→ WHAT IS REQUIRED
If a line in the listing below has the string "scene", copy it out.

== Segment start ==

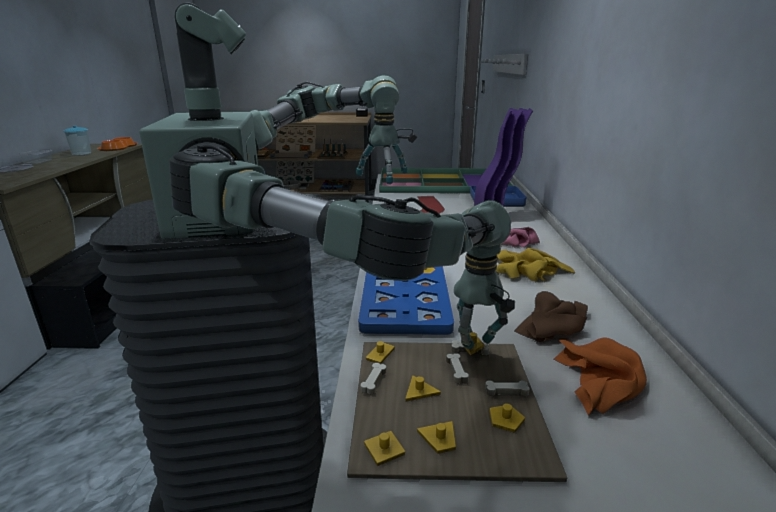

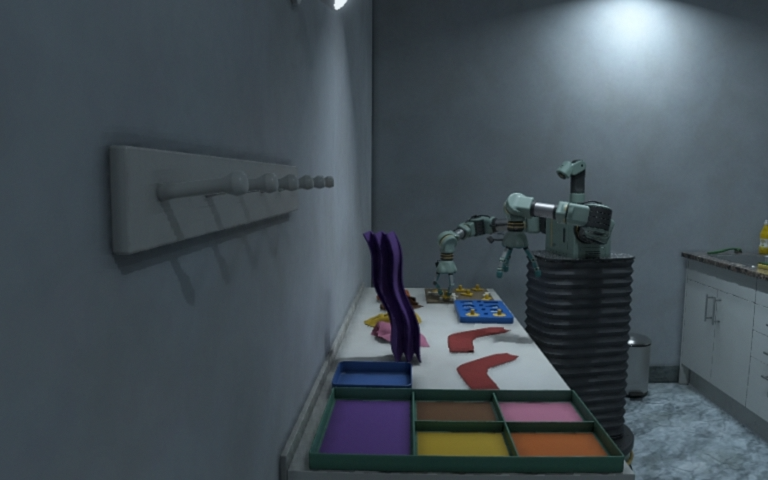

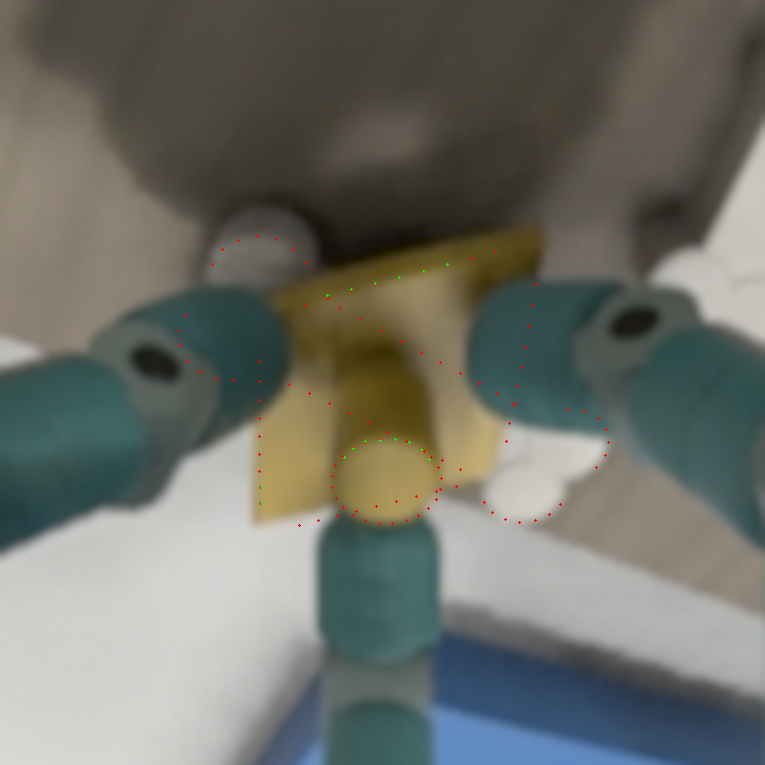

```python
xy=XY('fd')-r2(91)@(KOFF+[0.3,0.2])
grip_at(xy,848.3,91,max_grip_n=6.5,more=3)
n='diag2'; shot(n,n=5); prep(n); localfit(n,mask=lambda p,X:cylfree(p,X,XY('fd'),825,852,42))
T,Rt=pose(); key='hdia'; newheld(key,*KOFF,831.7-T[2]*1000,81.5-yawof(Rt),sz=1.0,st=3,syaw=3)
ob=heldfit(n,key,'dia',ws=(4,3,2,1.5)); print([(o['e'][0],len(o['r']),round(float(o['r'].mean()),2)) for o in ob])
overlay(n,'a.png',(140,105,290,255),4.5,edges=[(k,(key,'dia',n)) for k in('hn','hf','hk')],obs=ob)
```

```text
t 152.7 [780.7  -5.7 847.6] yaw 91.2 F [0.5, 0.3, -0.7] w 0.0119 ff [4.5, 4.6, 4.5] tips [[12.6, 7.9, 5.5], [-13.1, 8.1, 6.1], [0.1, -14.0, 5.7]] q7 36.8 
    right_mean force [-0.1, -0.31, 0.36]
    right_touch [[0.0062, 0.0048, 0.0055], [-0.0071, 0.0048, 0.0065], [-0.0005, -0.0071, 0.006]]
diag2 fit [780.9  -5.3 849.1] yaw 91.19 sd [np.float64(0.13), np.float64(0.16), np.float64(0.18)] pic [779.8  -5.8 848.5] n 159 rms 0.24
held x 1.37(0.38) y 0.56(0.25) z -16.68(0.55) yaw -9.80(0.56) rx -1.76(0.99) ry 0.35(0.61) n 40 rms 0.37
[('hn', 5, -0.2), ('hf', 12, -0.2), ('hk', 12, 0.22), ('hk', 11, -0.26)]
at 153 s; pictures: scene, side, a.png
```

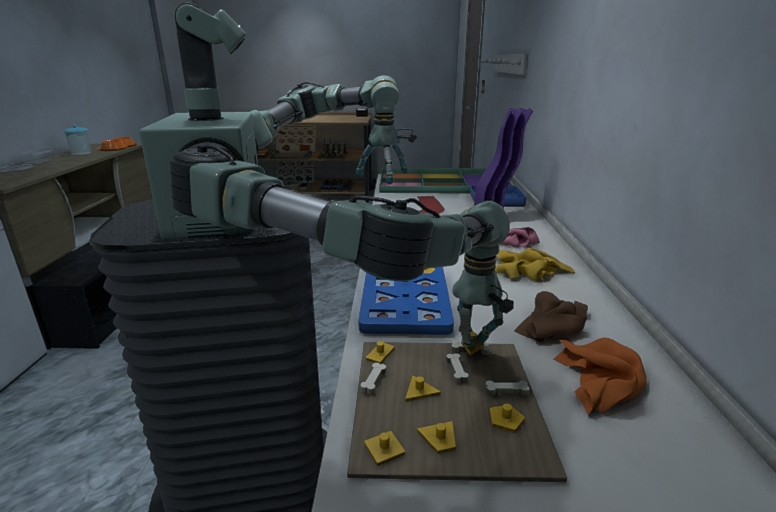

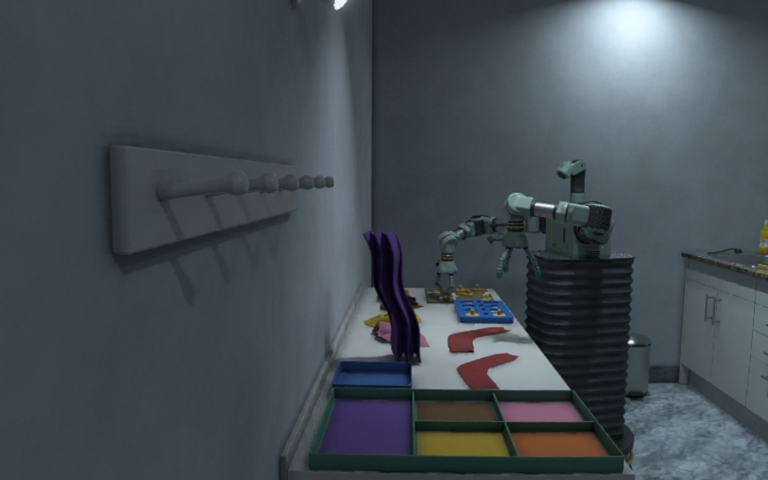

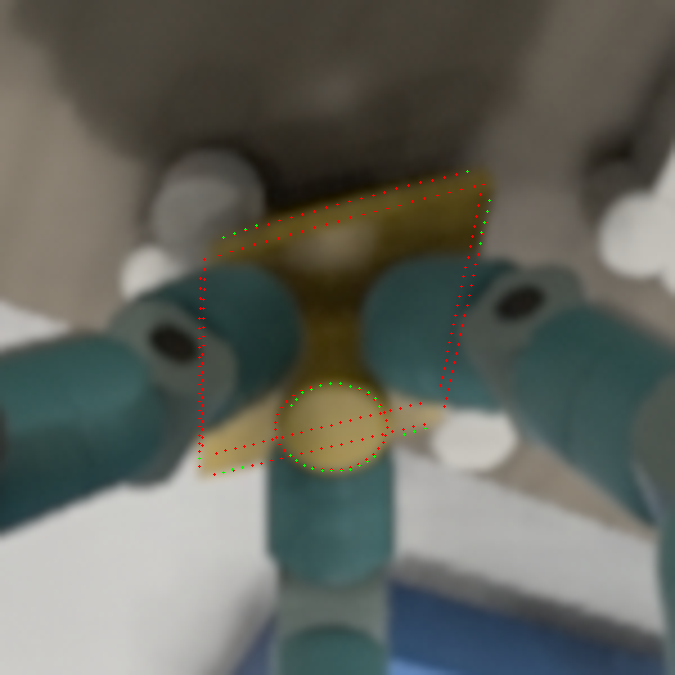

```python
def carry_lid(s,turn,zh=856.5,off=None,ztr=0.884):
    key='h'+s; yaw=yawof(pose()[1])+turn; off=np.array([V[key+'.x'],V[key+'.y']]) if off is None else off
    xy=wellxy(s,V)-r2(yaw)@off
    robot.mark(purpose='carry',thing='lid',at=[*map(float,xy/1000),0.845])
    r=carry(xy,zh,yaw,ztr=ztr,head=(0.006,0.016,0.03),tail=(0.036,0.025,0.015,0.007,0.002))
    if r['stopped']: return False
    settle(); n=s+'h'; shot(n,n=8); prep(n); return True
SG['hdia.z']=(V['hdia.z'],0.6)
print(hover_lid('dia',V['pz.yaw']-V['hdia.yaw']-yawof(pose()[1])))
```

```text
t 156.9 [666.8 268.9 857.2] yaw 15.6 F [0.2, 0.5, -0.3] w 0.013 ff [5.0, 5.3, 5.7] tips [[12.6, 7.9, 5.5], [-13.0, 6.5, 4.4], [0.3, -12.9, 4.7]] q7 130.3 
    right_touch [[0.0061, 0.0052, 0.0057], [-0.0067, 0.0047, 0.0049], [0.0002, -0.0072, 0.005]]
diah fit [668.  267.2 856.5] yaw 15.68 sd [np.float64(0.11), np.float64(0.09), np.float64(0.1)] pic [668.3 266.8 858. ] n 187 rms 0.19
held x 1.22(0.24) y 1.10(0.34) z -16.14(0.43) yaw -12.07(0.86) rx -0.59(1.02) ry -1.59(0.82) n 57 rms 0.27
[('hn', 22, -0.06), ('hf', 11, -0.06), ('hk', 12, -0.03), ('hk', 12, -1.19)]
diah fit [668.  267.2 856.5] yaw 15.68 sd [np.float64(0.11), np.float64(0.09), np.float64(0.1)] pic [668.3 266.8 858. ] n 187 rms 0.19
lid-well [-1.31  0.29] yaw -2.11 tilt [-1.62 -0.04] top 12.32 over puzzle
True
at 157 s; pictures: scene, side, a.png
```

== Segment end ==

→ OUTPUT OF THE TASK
at 153 s; pictures: scene, side, a.png
at 157 s; pictures: scene, side, a.png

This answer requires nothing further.